Beth Ruddiman of the DeKalb Board of Health said Tuesday afternoon that eight different traps in the county had positive readings, based on insects submitted for testing the first week of July.

Ruddiman said all those traps were inside the perimeter, but would not give the specific locations, citing deparment policy.

She said all DeKalb residents should worry about WNV, no matter where they live, and "we don't want to give a false sense of security."S

She said Board of Health employees knock on doors near the locations of positive findings. No humans have tested positive for WNV in Georgia this year, she said.

Here's part of the email from Avondale Estates City Hall:

A mosquito collection from a DeKalb County Board of Health's sampling station, located in the City of Avondale Estates at the lake in the north woods, has been reported as positive for West Nile virus (WNV).

 While most people infected with West Nile virus have no symptoms or experience mild flu-like symptoms, the virus potentially can cause serious and sometimes fatal illness. The easiest and best way to avoid West Nile virus is to prevent mosquito bites since the virus is most often spread through the bite of an infected mosquito.

The virus usually infects birds, but it can be spread to humans by mosquitoes that feed on infected birds and then bite humans. The chance that any one person is going to become ill from a single mosquito bite remains low. The risk of severe illness and death is highest for people over 50 years old, although people of all ages can become ill.

Here are tips to avoid contracting WNV.

  • Apply insect repellent. DEET (N, N-diethyl-meta-toluamide), picaridin, oil of lemon eucalyptus and IR3535 are effective repellents recommended by the Centers for Disease Control and Prevention.
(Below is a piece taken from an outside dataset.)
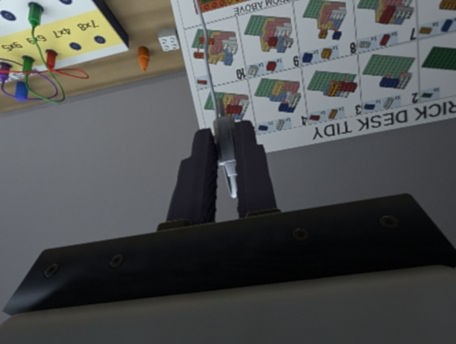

For more information, please see:   http://www.cdc.gov/ncidod/dvbid/westnile/mosquitorepellent.htm
  • When possible, wear long sleeves, long pants and socks. Clothing may also be treated with permethrin.
  • Use extra care when mosquitoes are most active. The mosquitoes that are most likely to carry West Nile virus are more active from dusk to dawn.
  • Remove any water holding containers.

 It is important to note that the mosquito that carries WNV in this area, Culex quinquefasciatus, breeds in containers. Different mosquito species have different preferences and behaviors for laying their eggs. Culex quinquefasciatus have developed a preference for manmade containers that are rich in organic matter and have become a very urbanized mosquito. These mosquitoes will breed in things such as storm drains, gutters that are not draining properly, saucers under flower pots, bird baths and trash that may have collected under bushes or ivy.
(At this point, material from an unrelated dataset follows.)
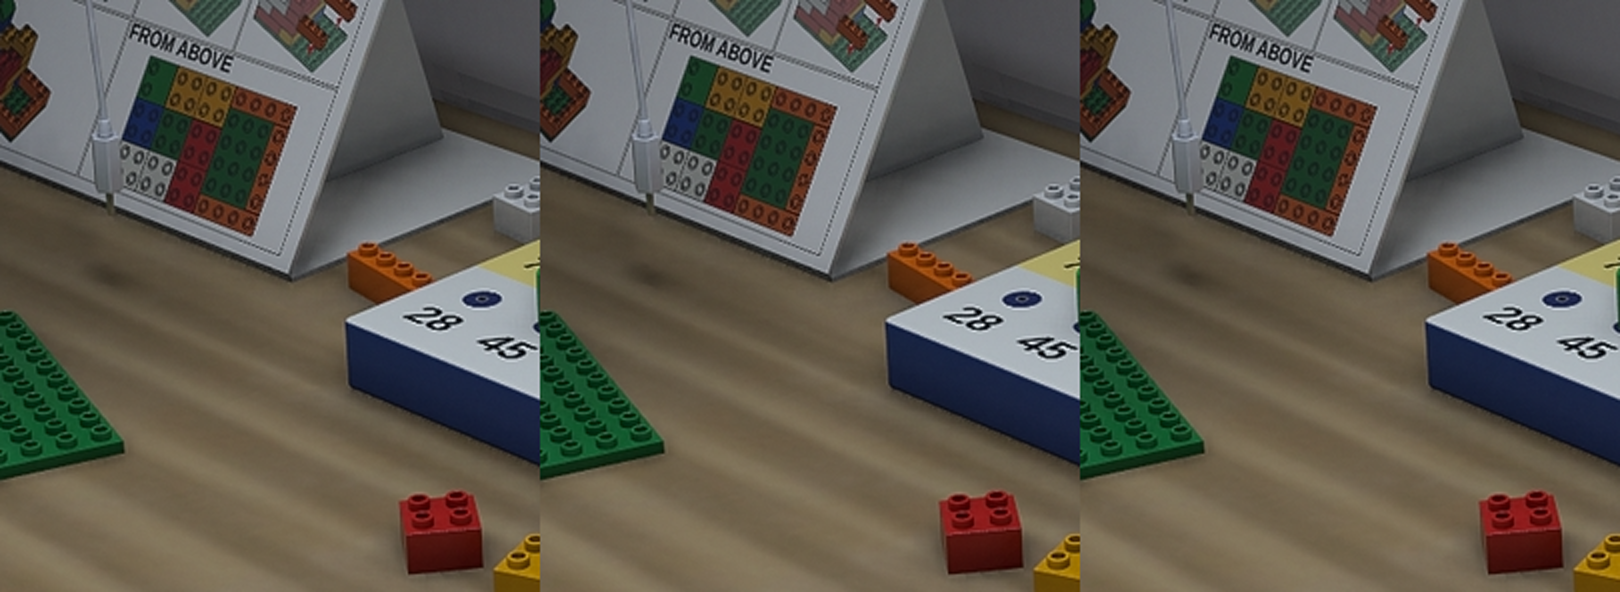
These mosquitoes do not need much water. The top to a two-liter soda bottle that is hidden under ivy and holding water could be the source of hundreds of mosquitoes. Therefore, itis important to eliminate any containers and other removable breeding sites that may hold water for five or more days. Some items such as bird baths can be dumped and rinsed twice a week, but do need continual attention. Also, gutters should be cleaned and checked to make sure they drain properly.

 For more information, visit  http://www.dekalbhealth.net/envhealth/west-nile-virus/or call (404) 508-7900.

 

Ralph Ellis July 24, 2012 at 06:42 PM
Do you worry about the threat of West Nile Virus? Or is it just something you live with?
Scott Tewell July 24, 2012 at 10:54 PM
Can we finally quarantine Avondale from the rest of the world? Just kidding (or was I?)
Keith July 25, 2012 at 06:17 PM
I don't see AE losing by quarantining it from the neighborhoods that surround it. It might actually flourish despite the west nile virus.
Brian July 29, 2012 at 12:41 AM
Chillax. I grew up in the Northeast and found a near dead crow in my yard as a teenager, took it -dying - it to the vet and when I arrived to the vet, it was dead. It tested positive as the first confirmed case in my hometown. I am still alive.